RUINING music for your children with terrible songs at formative moments is an important part of parenting. How did your parents do it?
New age music for important conversations
Meeting your dad’s new, younger girlfriend to the tones of Enya’s Orinoco Flow was probably intended to be soothing but instead left you with a virulent hatred of anything ‘spiritual’, as well as a festering dislike of your stepmum that continues to this day.
Folk music for Sunday evenings
Sunday evenings were made infinitely worse with the addition of the kind of folk music where every stringed instrument in existence is being played at once. For your parents it recalled the mellow days before Dylan went electric and they smoked jazz cigarettes. For you, it was tantamount to child abuse.
Classic rock on long car journeys
Every car journey would be soundtracked by Fleetwood Mac with your dad drumming on the steering wheel like a tenth-rate Phil Collins.
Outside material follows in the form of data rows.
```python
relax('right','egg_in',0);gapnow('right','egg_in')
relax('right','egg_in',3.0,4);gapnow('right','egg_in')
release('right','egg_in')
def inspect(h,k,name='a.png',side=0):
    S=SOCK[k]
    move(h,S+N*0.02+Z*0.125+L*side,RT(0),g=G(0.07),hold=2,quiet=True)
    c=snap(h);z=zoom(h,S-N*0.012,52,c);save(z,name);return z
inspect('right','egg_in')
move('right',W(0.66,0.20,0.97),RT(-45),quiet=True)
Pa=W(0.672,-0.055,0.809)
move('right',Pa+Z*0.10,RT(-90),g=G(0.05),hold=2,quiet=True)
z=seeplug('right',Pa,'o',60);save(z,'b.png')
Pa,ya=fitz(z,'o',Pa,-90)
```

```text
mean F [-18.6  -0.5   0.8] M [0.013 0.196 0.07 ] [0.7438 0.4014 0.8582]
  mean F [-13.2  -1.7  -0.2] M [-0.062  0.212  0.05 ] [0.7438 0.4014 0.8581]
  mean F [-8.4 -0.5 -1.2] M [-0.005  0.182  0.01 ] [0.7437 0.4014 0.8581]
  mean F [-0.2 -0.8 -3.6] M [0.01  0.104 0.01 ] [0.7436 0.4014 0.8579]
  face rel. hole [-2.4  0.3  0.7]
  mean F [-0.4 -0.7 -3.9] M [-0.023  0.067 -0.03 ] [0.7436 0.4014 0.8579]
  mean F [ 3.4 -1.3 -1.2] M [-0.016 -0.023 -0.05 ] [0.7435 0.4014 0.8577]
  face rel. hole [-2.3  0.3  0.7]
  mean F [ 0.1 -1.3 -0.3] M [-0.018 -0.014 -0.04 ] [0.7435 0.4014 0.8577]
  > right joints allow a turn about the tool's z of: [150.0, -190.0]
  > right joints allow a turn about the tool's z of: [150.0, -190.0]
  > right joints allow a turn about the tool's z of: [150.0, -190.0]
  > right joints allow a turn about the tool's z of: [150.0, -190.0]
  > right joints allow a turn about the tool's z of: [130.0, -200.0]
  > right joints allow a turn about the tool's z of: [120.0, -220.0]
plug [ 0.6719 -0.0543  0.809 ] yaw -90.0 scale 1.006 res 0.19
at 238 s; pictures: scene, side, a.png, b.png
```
Now you are old enough to realise Rumours is a classic, but can’t listen to it without flashbacks to the existential ennui of a Saturday afternoon spent in Homebase.
Jazz music in the evenings
Before you were allowed out, you had to listen to whatever your parents played to lay the groundwork for the sex at least one of them was hoping to have that night. If this was jazz, you are probably disturbed enough to have a therapist on speed dial.
No music
If you grew up in a house where the Archers’ theme tune was the closest you came to music, then your parents’ tuneless world was the ultimate sacrifice they made. Unfortunately, you are now f**king up your children instead by putting on Born Slippy and raving around the kitchen.